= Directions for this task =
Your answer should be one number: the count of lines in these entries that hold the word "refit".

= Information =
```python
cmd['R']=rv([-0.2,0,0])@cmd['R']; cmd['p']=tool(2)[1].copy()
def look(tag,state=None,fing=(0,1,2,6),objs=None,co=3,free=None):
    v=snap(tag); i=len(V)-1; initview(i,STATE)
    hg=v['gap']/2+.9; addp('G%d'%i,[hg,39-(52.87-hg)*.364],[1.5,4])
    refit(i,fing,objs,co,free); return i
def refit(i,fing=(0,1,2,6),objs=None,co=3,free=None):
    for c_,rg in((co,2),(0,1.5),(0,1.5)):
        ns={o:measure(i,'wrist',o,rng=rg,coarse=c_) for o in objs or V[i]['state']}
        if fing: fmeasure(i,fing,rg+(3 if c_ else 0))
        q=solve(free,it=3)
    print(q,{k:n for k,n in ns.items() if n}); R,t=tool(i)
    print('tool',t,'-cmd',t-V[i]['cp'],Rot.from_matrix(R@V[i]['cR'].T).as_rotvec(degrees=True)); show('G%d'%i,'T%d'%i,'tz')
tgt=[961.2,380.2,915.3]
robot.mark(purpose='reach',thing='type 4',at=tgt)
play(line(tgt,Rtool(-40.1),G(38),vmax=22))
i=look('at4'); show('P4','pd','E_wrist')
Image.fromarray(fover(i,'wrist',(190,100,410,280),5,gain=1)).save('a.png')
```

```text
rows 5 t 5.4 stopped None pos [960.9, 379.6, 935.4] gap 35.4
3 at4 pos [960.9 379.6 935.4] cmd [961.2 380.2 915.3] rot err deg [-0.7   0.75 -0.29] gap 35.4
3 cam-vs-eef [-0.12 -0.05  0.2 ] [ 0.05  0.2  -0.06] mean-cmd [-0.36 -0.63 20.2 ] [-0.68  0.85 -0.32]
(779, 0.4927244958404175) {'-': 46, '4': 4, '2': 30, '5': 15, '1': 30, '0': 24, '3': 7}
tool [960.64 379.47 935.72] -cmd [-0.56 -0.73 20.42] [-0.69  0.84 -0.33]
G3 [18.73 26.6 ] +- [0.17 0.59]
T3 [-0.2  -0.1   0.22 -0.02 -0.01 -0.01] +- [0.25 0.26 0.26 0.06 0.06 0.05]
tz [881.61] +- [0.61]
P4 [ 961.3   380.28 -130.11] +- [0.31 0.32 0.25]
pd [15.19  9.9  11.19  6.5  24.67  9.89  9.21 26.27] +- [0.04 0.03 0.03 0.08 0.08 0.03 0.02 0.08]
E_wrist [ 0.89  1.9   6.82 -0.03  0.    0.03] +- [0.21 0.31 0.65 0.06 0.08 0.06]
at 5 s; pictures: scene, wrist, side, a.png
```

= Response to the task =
2